EL ITC POTENCIA SU OBSERVATORIO CERÁMICO PARA FAVORECER EL POSICIONAMIENTO ESTRATÉGICO DE LAS EMPRESAS DE LA INDUSTRIA CERÁMICA

El Instituto de Tecnología Cerámica (ITC) potencia su Observatorio Cerámico, con el objetivo de “suministrar a las empresas cerámicas información privilegiada que les ayude a la toma de decisiones estratégicas y, de esta manera, obtener mayores ventajas competitivas en los mercados internacionales”, indican fuentes del instituto tecnológico castellonense.

Esta iniciativa está integrada en el proyecto denominado Promece, que está financiado por la Generalitat Valenciana a través del Impiva y los Fondos Feder de Desarrollo Regional.

El Observatorio Cerámico es un sistema de inteligencia competitiva que consta de plataformas especializadas como el Observatorio Tecnológico, Medioambiental y de Energía, el Observatorio de Mercado y el Observatorio de tendencias del Hábitat.

Este sistema abastece de información útil para la toma de decisiones estratégicas y operativas principalmente a las empresas y asociaciones del sector cerámico. Según fuentes del ITC, “este sistema contempla el corto plazo a través de análisis competitivos, tecnológicos y análisis de consumo, entre otros, mientras que el medio plazo se contempla a través del análisis de tendencias y finalmente, el largo plazo a través del sistema de prospectiva”.

De hecho, el Observatorio Cerámico, según fuentes del ITC, “mantiene diálogos estratégicos con las empresas, para apoyarlas en el proceso de validación de la consistencia de sus modelos de negocio, tanto para el momento presente como en el medio largo plazo, de forma que se puedan establecer las medidas de ajuste o disruptivas necesarias para su supervivencia y éxito. El principal objetivo del Observatorio Cerámico es servir a la industria cerámica valenciana en la mejora de su capacidad emprendedora, ayudándola a afrontar los cada vez más complejos retos de la competencia global.”

En este sentido, se matiza desde el ITC que la orientación emprendedora del Observatorio Cerámico comprende tres aspectos básicos: “La aceptación del riesgo, la capacidad de innovar, área en el que tradicionalmente han apoyado los institutos tecnológicos a las empresas; y la aceptación del riesgo”.

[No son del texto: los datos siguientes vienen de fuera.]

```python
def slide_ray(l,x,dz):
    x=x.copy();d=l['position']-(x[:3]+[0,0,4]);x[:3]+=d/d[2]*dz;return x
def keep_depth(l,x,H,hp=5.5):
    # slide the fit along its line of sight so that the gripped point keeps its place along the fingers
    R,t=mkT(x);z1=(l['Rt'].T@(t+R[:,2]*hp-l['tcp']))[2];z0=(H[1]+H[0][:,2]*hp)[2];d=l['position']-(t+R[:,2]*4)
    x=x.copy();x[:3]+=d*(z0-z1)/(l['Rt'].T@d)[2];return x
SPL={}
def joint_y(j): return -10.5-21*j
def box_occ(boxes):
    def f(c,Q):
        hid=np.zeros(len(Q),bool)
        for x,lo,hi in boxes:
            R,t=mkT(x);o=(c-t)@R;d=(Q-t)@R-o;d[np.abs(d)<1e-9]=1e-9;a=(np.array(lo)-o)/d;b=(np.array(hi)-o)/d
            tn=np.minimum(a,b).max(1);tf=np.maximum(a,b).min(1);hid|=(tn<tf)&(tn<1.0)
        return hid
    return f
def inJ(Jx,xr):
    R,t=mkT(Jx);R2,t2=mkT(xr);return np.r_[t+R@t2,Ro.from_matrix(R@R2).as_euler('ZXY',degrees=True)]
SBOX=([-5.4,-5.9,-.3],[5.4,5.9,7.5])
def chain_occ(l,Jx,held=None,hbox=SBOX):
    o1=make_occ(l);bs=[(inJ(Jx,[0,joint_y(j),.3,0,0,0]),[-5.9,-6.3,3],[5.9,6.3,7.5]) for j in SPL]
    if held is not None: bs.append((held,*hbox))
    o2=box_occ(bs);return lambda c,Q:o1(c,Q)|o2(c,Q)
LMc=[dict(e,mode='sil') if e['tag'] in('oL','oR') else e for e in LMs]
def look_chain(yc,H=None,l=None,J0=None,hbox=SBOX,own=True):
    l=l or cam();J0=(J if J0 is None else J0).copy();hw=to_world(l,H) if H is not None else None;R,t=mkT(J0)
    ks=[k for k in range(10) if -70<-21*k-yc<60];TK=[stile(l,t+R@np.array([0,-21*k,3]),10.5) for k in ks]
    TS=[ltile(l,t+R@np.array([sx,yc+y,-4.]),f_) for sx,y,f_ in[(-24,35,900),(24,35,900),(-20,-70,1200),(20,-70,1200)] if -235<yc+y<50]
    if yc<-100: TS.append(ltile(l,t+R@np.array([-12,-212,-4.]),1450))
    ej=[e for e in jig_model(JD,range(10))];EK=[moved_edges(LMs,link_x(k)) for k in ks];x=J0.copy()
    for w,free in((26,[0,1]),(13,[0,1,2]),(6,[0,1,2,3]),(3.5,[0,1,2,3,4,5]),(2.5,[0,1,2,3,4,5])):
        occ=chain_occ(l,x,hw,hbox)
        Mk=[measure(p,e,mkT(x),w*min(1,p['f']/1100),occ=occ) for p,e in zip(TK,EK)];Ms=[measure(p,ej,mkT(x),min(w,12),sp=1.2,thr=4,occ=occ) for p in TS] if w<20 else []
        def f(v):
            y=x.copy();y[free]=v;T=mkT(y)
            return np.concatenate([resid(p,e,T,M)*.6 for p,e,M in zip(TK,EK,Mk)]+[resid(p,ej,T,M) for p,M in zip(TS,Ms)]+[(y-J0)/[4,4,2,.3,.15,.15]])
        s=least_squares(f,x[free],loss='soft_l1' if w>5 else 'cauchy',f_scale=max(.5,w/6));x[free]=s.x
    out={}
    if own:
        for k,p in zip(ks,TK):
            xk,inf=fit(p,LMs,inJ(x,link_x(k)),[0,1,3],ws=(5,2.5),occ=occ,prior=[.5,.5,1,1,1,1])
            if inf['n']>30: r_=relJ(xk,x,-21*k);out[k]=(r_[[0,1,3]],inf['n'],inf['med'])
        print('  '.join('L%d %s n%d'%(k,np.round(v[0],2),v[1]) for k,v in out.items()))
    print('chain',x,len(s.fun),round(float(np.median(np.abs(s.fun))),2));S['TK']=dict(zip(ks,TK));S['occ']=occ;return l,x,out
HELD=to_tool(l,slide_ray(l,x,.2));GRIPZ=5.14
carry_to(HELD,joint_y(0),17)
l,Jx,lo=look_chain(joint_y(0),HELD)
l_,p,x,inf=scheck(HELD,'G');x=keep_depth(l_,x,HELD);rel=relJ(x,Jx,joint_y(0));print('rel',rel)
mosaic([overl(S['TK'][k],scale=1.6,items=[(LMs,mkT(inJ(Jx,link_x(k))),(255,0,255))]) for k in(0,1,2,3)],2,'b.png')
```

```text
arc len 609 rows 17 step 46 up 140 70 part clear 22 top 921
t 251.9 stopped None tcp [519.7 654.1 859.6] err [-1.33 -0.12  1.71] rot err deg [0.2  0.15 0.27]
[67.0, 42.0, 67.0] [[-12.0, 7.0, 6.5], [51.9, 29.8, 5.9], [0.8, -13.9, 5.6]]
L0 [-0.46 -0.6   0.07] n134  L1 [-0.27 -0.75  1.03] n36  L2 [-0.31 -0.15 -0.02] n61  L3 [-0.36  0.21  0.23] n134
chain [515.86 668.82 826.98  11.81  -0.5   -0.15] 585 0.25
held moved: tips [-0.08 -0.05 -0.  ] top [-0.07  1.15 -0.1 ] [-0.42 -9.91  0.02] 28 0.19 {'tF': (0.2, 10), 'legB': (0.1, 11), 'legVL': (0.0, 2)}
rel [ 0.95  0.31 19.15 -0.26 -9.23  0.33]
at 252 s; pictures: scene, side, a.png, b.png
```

En la aceptación del riesgo, precisamente, es el aspecto en el que el Observatorio Cerámico incorpora un nuevo valor en lo que se refiere a la aportación del ITC a la industria al apoyar, tanto a las empresas como a las asociaciones de la industria, en la mejora de su toma de decisiones, contando con información que les permita reducir la incertidumbre, y con ella, el riesgo. “El objetivo último del Observatorio Cerámico es ayudar a las empresas del sector cerámico valenciano a optimizar o incluso innovar en sus modelos de negocio”, se puntualiza desde el centro tecnológico castellonense.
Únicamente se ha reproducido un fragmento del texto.